Ścigali przestępcę, tir potrącił policjanta
Historia ma swój początek w Skarżysku Kamiennej. - Około godz.18 dwaj policjanci patrolujący miasto oznakowanym radiowozem rozpoznali w audi 19-letniego przestępcę skazanego na 10 miesięcy pozbawienia wolności, którego należało doprowadzić do najbliższego komisariatu albo aresztu śledczego. Mężczyzna ten nie reagował na próby zatrzymania go, więc policjanci ścigali samochód aż do Baraku pod Szydłowcem. Tam mężczyzna wysiadł z auta i pobiegł w stronę lasu. Policjanci podejrzewali, że mógł mieć broń, dlatego dwukrotnie ostrzegawczo strzelili w powietrze. W ujęciu dziewiętnastolatka pomagał też pies tropiący - relacjonuje rzecznik świętokrzyskiej policji Zbigniew Pedrycz.
Do tragicznego wypadku doszło w chwili, gdy jeden z policjantów próbował udrożnić ruch samochodów na trasie nr 7. - To była bardzo szybka akcja i w jej trakcie 25-letni funkcjonariusz został potrącony przez przejeżdżającego drogą tira. Jest ranny, ma złamaną podstawę czaszki - dodaje rzecznik.

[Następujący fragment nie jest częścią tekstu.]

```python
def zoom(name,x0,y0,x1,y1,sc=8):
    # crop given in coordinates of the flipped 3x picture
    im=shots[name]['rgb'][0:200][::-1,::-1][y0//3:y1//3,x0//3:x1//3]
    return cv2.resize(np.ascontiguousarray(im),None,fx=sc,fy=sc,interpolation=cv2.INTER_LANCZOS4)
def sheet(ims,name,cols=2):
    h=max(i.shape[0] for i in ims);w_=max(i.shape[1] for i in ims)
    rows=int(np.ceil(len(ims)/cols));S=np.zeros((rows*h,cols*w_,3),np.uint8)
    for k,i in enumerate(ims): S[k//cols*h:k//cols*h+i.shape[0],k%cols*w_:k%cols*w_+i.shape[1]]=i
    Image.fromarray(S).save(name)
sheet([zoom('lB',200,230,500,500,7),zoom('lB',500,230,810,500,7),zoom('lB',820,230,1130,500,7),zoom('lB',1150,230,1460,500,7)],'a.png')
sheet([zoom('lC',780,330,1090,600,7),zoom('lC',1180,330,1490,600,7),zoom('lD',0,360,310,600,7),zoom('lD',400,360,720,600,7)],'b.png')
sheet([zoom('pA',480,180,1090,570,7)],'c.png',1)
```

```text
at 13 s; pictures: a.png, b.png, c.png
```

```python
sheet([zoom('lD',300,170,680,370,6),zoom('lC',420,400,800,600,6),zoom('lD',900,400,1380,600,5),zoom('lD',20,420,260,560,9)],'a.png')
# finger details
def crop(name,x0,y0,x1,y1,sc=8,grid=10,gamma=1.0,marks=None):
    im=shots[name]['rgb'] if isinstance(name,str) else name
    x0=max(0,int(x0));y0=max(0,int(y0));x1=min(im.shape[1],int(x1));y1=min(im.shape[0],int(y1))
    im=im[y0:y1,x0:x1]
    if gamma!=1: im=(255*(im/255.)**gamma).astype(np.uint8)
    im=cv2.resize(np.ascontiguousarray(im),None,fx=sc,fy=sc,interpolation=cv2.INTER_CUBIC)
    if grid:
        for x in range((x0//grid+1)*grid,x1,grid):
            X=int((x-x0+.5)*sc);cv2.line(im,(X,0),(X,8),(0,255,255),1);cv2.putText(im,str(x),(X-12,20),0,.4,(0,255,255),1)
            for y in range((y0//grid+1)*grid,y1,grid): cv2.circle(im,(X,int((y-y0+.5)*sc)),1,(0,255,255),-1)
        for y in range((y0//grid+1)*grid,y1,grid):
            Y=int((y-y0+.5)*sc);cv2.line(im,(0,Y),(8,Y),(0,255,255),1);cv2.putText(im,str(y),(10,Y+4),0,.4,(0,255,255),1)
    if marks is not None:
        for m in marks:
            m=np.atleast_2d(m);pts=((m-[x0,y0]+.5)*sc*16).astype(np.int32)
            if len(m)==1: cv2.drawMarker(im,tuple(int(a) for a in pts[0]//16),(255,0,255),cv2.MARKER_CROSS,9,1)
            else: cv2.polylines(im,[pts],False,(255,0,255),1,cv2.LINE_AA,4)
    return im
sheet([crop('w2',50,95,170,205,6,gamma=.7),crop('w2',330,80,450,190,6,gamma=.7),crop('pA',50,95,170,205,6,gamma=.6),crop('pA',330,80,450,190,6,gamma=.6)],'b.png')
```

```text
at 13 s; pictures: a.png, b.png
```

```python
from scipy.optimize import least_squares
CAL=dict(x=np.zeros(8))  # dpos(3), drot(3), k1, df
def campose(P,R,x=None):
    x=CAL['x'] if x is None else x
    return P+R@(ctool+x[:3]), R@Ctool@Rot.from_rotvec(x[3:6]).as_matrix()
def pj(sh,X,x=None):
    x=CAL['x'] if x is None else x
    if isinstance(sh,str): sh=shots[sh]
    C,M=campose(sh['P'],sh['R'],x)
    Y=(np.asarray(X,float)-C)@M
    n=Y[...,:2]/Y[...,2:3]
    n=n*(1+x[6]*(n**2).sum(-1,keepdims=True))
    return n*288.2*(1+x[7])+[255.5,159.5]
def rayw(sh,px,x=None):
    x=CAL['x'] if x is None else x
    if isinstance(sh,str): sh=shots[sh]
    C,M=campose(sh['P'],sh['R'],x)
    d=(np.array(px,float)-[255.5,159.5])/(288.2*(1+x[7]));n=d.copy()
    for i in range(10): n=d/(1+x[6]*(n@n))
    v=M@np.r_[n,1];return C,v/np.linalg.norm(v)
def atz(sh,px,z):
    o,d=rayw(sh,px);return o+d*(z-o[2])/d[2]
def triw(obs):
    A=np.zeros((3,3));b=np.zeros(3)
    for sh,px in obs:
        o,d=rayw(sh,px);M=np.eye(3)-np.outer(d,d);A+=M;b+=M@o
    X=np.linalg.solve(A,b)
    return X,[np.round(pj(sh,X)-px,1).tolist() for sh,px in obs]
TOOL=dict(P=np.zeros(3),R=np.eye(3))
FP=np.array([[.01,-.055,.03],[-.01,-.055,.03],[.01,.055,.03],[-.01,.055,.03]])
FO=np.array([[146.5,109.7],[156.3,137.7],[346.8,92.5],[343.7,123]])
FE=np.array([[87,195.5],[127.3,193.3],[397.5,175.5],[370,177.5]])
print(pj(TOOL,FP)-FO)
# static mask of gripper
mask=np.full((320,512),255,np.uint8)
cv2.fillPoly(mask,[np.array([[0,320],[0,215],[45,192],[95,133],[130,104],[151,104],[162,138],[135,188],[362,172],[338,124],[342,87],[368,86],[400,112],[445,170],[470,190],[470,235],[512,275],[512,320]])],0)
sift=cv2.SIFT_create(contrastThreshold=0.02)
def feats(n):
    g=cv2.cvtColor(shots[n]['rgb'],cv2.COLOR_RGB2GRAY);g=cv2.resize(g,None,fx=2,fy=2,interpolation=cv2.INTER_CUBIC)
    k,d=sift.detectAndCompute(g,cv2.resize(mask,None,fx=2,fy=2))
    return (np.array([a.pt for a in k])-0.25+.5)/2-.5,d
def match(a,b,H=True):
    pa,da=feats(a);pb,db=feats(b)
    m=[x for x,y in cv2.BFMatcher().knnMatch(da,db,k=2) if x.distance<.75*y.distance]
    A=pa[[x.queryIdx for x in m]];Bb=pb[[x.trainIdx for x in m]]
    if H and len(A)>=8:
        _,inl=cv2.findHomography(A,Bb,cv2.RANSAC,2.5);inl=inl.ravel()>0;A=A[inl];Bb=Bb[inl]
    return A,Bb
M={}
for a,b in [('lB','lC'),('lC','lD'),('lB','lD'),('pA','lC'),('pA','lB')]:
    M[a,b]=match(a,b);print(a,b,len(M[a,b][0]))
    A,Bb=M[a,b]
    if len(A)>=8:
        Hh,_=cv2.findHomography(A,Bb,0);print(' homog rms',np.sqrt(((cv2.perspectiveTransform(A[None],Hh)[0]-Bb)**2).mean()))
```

Kierowcę ciężarówki policjanci zatrzymali dopiero w Szydłowcu. - Gonili go funkcjonariusze ze Skarżyska, choć i nasi byli przygotowani, by założyć blokadę - wyjaśnia Rafał Sułecki z Komendy Wojewódzkiej Policji w Radomiu. Jak podkreśla, kierowca tira tłumaczył się, że zagapił się na to, co dzieje się na drodze i nie zauważył, że potrącił człowieka.